Carlos Santana nos recibe con una sonrisa, el brillo en los ojos intacto y una energía que parece fluirle directamente de la guitarra a las venas. A los 77 años, el ícono mexicano del rock sigue soñando en grande y tocando cada acorde como si fuera el primero. En una entrevista exclusiva con Luxury Handbag Shopping en Español, Santana abre su corazón para hablar no solo de su nueva canción “Me Retiro”, sino también de sus sueños más profundos, sus planes de un Woodstock latino y su mirada espiritual sobre el mundo.

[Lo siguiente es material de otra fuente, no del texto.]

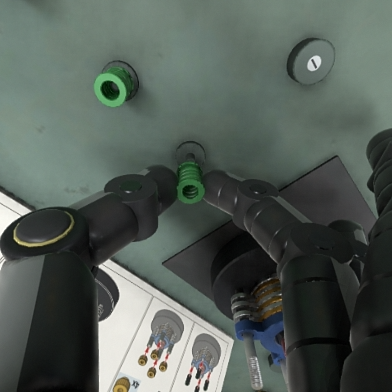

“Aspiro a hacer un Woodstock latino desde Tijuana hasta Brasil”, nos cuenta emocionado. “Tocar en todos los países, con grupos como Maná, Juanes, Frontera, Gloria Estefan y otra gente nueva. Mi meta es hacer que se desaparezca el miedo. Hay mucho miedo en el mundo, mucha desarmonía… Todo se puede componer si la gente invierte más en pasar tiempo con su propia luz”, asegura Santana, dejando claro que su motor sigue siendo el de unir corazones.
Cuando la guitarra habla

El lanzamiento de “Me Retiro”, su primera colaboración con Grupo Frontera, es mucho más que un nuevo sencillo: es una declaración emocional que transforma el desamor en medicina musical. “Yo cierro mis ojos, abro mi corazón, y es muy fácil que mis dedos puedan expresar una historia positiva, con mucha esperanza y mucha fuerza”, dice Santana, quien ve a su guitarra como una extensión viva de su propio espíritu.

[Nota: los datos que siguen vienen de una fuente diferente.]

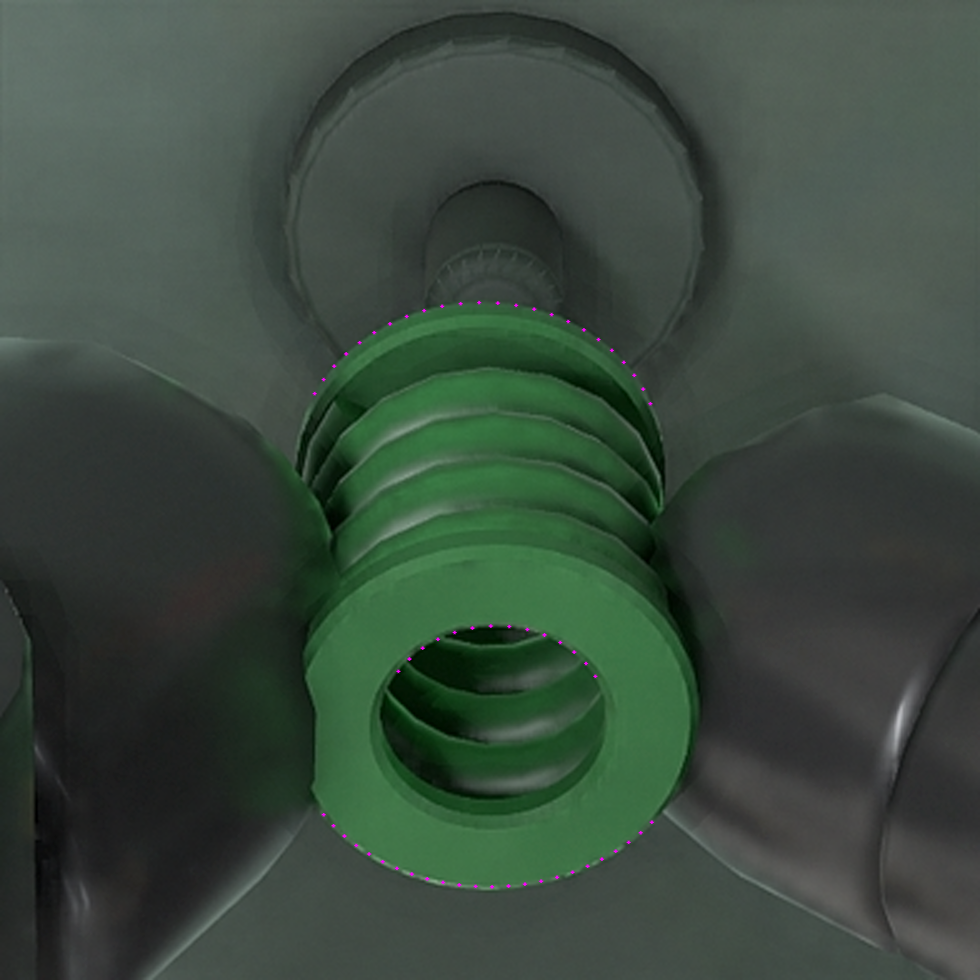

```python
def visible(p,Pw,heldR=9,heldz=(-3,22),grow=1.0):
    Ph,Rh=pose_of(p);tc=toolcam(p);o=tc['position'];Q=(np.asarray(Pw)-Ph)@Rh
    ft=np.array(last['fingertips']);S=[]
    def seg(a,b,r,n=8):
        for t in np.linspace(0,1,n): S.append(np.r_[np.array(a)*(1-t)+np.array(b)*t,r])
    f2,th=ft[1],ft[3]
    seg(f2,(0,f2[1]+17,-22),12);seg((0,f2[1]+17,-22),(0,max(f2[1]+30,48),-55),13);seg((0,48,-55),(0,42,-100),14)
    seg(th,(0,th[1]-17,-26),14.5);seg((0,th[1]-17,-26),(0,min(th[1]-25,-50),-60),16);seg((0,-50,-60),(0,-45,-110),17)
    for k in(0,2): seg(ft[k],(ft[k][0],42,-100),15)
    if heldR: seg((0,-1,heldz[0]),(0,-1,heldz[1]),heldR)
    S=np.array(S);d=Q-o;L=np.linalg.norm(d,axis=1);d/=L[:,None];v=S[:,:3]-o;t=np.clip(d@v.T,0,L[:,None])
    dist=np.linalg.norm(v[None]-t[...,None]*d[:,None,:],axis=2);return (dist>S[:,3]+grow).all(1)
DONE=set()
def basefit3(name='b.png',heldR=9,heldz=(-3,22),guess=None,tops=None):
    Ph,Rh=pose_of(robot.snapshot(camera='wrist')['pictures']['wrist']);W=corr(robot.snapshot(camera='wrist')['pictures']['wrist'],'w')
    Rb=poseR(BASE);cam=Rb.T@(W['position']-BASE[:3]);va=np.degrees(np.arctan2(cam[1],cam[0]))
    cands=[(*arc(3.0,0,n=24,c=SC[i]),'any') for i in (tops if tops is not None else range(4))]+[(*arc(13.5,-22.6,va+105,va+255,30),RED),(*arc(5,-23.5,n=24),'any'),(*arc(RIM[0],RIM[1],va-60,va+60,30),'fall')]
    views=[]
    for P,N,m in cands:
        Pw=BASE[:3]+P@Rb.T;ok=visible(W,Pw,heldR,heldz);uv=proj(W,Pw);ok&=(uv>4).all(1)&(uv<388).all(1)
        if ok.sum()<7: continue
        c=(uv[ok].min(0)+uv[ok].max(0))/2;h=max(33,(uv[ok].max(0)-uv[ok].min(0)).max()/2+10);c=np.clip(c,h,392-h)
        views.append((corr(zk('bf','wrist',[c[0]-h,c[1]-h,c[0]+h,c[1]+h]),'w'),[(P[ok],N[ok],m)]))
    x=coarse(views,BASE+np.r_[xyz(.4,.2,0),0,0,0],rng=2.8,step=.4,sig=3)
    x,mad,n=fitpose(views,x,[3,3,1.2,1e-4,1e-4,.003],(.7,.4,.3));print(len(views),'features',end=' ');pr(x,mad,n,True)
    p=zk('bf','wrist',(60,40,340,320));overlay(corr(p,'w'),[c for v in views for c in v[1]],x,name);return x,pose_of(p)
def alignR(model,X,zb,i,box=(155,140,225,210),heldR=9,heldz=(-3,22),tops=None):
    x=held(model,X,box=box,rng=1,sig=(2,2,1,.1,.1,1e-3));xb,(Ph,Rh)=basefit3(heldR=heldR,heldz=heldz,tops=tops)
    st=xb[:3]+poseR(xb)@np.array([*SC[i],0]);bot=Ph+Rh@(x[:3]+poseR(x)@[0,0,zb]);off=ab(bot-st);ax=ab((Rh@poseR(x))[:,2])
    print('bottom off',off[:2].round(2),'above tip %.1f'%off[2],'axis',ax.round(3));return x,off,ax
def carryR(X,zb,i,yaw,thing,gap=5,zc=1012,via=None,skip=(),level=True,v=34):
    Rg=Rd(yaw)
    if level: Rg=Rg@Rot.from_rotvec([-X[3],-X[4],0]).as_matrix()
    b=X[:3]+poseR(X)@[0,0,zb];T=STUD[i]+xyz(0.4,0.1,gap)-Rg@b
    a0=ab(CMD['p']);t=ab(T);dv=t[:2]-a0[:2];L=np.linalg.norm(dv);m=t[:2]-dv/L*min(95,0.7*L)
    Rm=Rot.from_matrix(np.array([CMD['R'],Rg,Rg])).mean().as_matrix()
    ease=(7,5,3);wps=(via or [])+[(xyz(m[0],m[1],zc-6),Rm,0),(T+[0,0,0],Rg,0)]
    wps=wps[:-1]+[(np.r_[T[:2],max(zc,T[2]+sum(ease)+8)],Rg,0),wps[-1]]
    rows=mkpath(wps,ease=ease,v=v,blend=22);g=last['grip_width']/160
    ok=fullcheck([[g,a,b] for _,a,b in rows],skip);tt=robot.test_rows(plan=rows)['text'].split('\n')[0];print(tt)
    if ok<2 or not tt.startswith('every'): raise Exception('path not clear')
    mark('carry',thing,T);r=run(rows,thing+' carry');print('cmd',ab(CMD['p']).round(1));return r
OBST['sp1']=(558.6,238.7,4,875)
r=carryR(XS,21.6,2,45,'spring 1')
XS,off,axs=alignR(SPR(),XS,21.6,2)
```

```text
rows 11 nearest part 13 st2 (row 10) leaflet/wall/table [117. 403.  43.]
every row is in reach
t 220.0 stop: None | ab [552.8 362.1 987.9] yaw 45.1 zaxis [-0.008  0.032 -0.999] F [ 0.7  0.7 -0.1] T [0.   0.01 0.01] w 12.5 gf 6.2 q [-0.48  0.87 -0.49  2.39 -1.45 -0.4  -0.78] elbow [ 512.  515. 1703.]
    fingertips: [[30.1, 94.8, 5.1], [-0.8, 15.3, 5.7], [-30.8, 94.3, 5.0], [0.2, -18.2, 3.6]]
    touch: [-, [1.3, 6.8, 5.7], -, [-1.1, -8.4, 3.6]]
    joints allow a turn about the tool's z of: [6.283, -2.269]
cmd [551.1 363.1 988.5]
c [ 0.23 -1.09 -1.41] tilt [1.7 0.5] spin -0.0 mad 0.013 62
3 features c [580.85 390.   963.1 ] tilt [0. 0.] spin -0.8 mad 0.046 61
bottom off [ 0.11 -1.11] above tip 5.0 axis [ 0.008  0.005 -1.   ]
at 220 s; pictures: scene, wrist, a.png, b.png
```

Producida por el multipremiado Edgar Barrera, ganador de 24 Latin Grammy®, la canción mezcla la icónica guitarra rebelde de Santana con los ritmos nostálgicos y auténticos de Frontera. El resultado es un himno multigeneracional que debutó mundialmente en el House of Blues de Las Vegas y llega justo antes del arranque del Oneness World Tour, su esperada gira europea.
Meditación, espiritualidad y unidad: el núcleo de Santana
Santana no es solo un guitarrista virtuoso; es un hombre profundamente espiritual. Desde 1972 practica la meditación, disciplina que, según él, es tan esencial como el aire y el agua. “Si las mujeres y los hombres empezaran a meditar por 15 minutos, darle más tiempo a su espíritu y alma, el mundo se compondría”, explicó.

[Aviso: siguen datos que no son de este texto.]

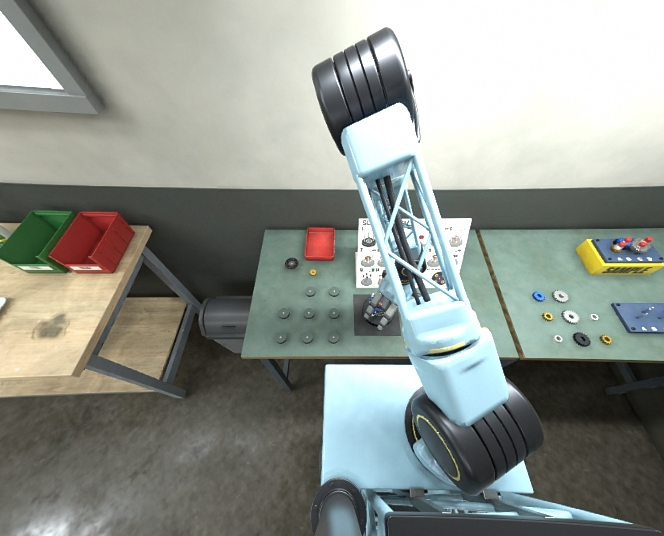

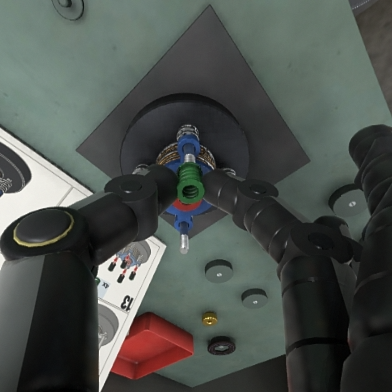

Santana insiste en que cada persona es número uno en el corazón de Dios, sin importar quién sea ni de dónde venga. “Dios hizo el mundo redondo para que todos estemos en el centro de la arena. Todos tenemos la misma esencia de hacer bendiciones y milagros”, asegura, reafirmando su creencia de que la música es una herramienta para despertar la luz interior.
Para Santana, el verdadero milagro no está en los grandes gestos, sino en lo cotidiano. “El milagro para mí todos los días es transformar el miedo en alegría, con música o sin música”, asegura. Es una filosofía que aplica en cada aspecto de su vida: tocar, componer, soñar y conectar con quienes lo escuchan.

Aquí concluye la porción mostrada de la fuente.